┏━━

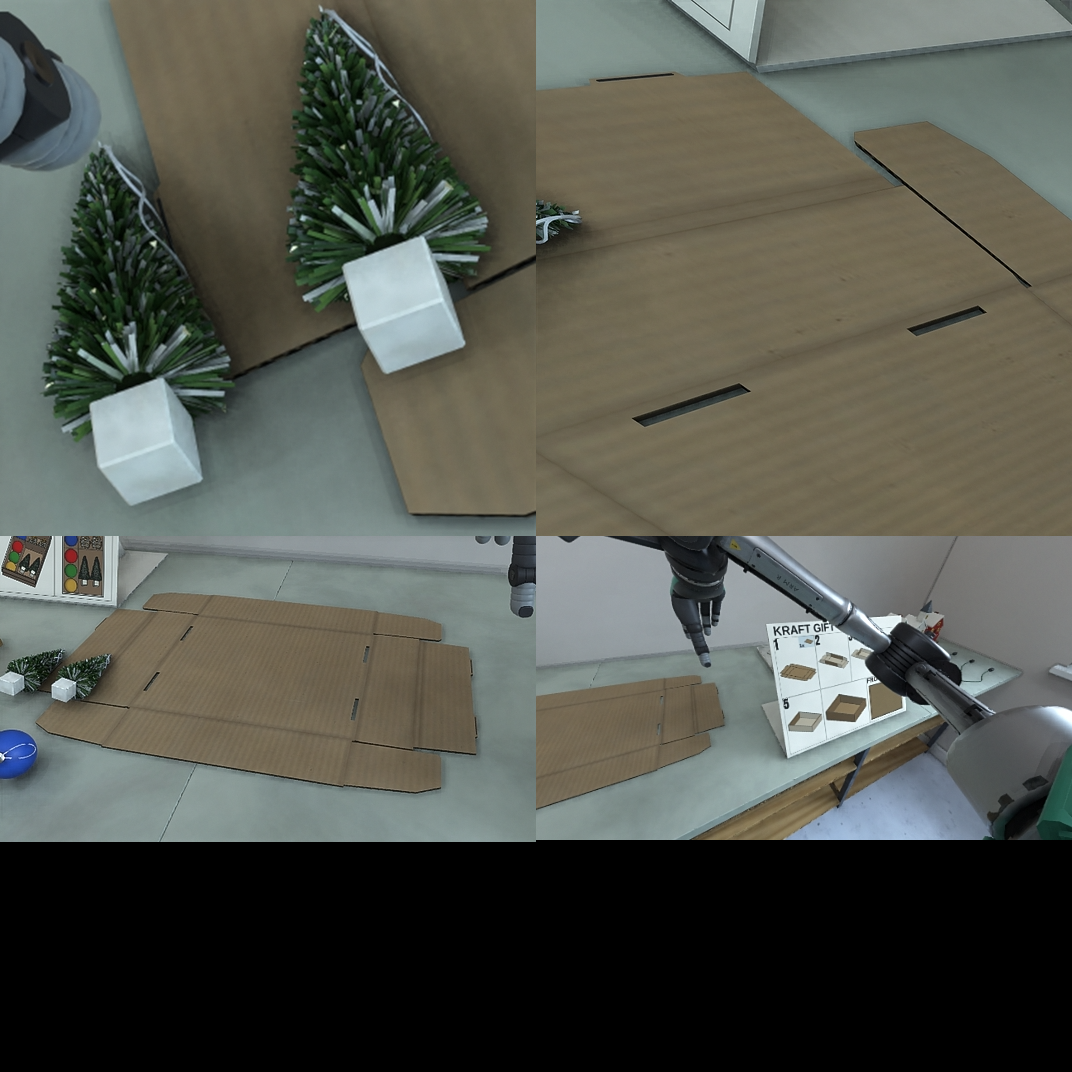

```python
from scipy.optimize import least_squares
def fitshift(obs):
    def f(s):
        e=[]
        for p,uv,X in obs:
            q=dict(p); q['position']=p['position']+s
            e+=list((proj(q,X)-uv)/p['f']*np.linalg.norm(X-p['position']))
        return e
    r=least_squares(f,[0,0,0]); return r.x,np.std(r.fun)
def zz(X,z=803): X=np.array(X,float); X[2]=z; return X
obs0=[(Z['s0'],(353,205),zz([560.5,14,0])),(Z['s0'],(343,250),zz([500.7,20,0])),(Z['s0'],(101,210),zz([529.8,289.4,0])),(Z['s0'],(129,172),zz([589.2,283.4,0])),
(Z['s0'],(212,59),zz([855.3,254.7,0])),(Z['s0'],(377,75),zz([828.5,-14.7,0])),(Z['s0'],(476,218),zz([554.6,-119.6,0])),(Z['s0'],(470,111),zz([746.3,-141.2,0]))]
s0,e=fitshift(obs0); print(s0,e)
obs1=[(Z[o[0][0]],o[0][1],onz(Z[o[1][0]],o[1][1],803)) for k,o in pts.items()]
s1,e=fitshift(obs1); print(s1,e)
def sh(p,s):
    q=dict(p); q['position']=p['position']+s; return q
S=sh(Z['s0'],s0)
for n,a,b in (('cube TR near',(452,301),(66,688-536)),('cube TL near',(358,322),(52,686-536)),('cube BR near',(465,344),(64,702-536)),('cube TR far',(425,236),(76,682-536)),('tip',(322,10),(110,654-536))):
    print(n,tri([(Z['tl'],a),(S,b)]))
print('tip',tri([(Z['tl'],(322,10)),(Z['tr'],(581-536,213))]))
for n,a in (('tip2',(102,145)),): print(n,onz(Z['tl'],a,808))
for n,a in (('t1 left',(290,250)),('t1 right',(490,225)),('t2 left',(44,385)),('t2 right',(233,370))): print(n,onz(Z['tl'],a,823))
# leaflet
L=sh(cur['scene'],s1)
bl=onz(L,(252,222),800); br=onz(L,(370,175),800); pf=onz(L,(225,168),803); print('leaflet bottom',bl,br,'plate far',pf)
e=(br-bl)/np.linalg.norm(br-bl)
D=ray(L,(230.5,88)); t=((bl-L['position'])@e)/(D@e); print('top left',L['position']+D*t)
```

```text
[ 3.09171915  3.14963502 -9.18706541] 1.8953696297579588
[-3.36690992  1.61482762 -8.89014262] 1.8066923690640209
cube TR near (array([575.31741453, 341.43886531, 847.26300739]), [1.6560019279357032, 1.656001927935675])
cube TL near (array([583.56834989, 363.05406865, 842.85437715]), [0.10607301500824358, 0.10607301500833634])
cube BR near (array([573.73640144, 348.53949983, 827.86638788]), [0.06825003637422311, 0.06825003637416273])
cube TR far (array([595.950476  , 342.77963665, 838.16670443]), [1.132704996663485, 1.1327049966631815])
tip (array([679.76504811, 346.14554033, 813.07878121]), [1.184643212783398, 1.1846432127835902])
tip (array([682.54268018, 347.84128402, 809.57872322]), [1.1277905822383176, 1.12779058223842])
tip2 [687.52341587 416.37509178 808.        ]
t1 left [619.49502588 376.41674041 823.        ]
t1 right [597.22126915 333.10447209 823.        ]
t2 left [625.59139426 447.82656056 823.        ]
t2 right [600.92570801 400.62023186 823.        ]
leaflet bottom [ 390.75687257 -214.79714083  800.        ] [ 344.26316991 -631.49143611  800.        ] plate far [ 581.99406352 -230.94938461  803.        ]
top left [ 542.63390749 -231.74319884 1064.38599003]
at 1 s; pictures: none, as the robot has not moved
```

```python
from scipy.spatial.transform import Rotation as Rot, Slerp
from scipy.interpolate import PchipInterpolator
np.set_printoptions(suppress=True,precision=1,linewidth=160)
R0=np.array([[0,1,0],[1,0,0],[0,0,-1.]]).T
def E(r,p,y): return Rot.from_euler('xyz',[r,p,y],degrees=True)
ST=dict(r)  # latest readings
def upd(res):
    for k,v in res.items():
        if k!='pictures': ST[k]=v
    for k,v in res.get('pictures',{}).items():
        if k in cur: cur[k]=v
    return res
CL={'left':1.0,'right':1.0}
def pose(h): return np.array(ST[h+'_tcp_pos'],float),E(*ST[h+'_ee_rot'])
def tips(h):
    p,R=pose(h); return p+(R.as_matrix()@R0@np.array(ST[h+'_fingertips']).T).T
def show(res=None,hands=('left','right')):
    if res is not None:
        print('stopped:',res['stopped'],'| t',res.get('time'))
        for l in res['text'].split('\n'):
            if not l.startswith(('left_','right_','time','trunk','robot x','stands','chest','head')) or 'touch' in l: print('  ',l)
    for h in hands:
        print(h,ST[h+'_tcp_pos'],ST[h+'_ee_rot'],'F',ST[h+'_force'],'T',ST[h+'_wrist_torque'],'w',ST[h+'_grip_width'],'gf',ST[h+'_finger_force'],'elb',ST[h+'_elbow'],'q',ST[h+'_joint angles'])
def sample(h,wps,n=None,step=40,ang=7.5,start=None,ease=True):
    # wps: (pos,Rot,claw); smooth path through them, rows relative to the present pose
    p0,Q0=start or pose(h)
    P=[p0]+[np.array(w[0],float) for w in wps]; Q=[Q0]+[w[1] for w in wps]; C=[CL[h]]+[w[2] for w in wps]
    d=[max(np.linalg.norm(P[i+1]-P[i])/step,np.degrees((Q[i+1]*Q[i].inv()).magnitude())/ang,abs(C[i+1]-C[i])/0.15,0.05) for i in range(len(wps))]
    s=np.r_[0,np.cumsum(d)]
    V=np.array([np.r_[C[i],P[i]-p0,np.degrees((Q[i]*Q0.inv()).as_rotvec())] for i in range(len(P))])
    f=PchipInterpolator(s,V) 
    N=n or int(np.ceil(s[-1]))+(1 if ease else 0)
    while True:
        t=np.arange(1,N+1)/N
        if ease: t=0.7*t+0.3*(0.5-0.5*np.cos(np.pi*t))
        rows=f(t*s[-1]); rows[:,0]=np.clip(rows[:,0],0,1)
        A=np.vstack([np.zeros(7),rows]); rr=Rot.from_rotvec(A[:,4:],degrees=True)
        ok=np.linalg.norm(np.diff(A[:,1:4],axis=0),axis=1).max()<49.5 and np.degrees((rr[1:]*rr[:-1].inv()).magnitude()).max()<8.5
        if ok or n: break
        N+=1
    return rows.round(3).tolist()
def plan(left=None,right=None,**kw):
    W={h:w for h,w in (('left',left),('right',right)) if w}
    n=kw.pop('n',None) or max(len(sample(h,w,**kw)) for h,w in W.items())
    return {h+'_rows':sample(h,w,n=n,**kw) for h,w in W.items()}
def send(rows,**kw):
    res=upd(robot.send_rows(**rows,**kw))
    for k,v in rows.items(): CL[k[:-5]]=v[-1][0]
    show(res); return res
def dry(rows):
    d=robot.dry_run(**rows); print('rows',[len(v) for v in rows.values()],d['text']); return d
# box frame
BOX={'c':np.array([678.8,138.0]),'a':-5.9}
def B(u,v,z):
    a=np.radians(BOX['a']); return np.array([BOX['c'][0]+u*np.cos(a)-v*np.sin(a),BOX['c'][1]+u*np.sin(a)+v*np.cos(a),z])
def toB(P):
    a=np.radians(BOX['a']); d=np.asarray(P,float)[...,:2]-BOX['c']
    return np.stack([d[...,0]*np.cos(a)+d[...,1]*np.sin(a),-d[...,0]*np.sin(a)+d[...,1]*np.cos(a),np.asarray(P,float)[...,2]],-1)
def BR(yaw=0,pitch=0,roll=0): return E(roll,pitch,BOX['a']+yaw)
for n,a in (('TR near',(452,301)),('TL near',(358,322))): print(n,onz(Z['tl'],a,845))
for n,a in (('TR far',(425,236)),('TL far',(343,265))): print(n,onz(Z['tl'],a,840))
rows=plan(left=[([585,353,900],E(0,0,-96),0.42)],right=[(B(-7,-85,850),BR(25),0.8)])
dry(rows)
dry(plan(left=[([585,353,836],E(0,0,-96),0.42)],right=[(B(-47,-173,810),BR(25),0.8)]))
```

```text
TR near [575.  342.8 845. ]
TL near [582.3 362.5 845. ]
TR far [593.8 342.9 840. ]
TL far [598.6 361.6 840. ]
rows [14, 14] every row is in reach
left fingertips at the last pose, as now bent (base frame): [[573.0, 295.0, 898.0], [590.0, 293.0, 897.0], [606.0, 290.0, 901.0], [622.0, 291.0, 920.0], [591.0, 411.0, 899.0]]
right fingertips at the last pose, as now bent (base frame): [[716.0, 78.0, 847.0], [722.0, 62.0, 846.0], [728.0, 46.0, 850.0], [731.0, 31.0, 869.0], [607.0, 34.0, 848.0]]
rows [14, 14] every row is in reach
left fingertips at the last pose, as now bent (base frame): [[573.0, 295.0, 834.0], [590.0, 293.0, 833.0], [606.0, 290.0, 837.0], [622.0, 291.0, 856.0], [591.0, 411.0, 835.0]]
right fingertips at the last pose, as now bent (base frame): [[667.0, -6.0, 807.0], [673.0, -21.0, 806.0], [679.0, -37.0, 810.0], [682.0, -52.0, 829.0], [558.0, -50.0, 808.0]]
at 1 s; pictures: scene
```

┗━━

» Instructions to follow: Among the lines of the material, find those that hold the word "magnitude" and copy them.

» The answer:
    d=[max(np.linalg.norm(P[i+1]-P[i])/step,np.degrees((Q[i+1]*Q[i].inv()).magnitude())/ang,abs(C[i+1]-C[i])/0.15,0.05) for i in range(len(wps))]
        ok=np.linalg.norm(np.diff(A[:,1:4],axis=0),axis=1).max()<49.5 and np.degrees((rr[1:]*rr[:-1].inv()).magnitude()).max()<8.5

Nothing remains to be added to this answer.